X-linked monogenetic trait

Development of severe hemolytic anemia after treatment with many anti-malarial drugs.

34
Q

G6PD and African American Troops

A

In 1950’s there was large-scale use of primaquine on US troops, some developed jaundice and anemia and it was more common among African American troops.

Theory is that African Americans have lower levels of G6PD because the organism responisble for Malaria cannot replicate as quickly in an environment with low G6PD, so the mutation is advantageous to people who come from regions with high malaria rates.

35
Q

Drug Induced Acute Hemolytic Anemia

A

Linked to markedly reduced G6PD activity in red blood cells. There are 187 known mutations in G6PD but none cause complete loss in enzyme activity

RBC depend on G6PD to produce the reducing agent NADPH

Low G6PD activity makes RBCs very sensitive to oxidizing drugs, like Primaquine, which leads to cell lysis.

36
Q

G6PD experiment in prisoners

A

Later in 1962, human volunteers in a penitentiary where given primaquine daily. They found that the % of hematocrit decreased after about 1 week, % reticulocytes (immature RBC) increased and the half life of RBC was markedly decreased compared to normal.

37
Q

Pharmacogenetics in Clinical Practice.

A

Requires 3 primary types of evidence

  1. Screens of multiple human tissues linking the polymorphism to a trait
  2. Complementary preclinical functional studies indicating the polymorphism is possibly linked to a phenotype.
  3. Multiple supportive clinical phenotype/genotype association studies
38
Q

Oncology TPMT Example

A

TPMT = thiopurine methyltransferase. TPMT is the main metabolizer of chemotherapeutic drugs such as 6-MP (6-mercaptopurine) and azathipurine which are used to treat blood cancers, mainly childhood leukemias.

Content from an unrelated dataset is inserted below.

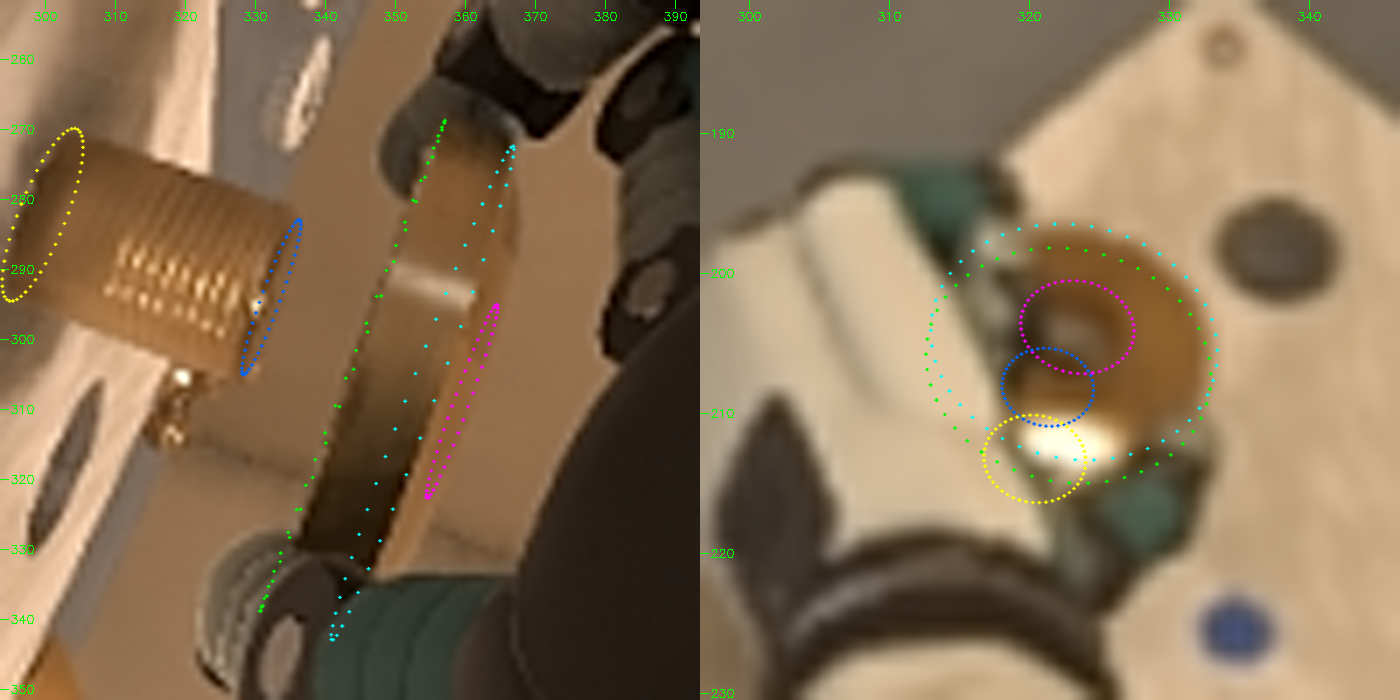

Thiopurine drugs are converted into thioguanine nucleotides which are cytotoxic to cells.

Deficiency in TPMT activity leads to severe hematopoetic toxicity associated with treatment and potential mortality.

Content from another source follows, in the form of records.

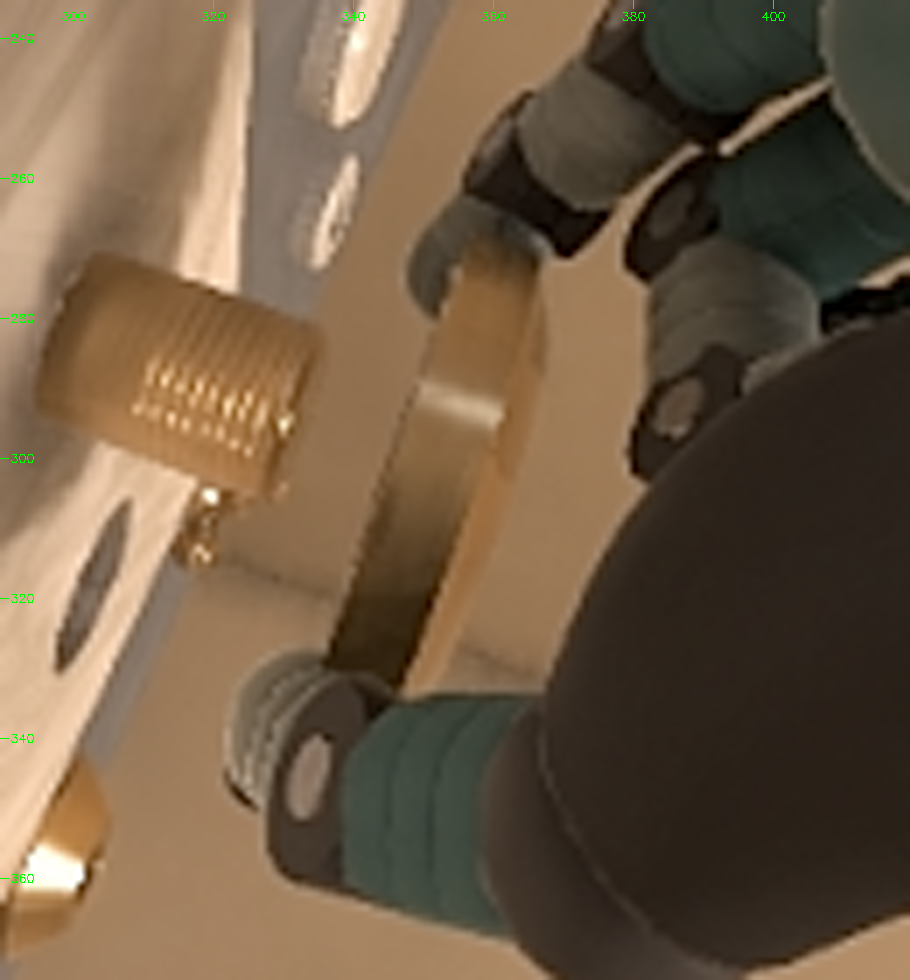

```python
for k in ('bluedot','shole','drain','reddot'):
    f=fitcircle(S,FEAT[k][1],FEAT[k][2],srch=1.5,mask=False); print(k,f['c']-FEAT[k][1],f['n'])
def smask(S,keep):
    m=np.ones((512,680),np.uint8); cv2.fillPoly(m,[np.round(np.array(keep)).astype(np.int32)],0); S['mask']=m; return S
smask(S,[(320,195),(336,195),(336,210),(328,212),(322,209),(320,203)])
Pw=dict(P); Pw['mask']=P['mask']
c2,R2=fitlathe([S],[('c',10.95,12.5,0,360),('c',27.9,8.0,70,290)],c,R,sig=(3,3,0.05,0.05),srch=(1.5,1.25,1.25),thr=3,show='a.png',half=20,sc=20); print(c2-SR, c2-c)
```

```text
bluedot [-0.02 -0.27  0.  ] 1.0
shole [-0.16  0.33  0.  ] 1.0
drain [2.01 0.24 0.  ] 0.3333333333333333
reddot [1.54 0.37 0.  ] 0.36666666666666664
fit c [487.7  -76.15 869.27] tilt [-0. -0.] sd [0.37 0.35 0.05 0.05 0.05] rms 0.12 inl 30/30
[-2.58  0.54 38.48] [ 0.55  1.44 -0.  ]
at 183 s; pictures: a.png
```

In pharmacogenetic tests they found that patients homozygous for the variant required larger dose reductions compared to the wild-type but overall incidence of relapse was similar to the wild-type.

39
Q

FDA approved pharmacogenetic tests

A
  1. TPMT gene for 6-MP due to toxicity
  2. CYP2D6 gene for tamoxifen due to decreased efficacy
  3. UGT1A1 gene for irinotecan due to toxicity
  4. CYP2D6 gene for codeine due to ineffective analgesia
40
Q

Oncology tamoxifen example

A

tamoxifen needs to be converted to endoxifen to be active. Conversion is catalyzed by the polymorphic enzyme CYP2D6.

There are EM, IM and PM when considering CYP2D6.

Efficacy of tamoxifen is likely low in 6-105 of European population due to deficiency in enzyme activity.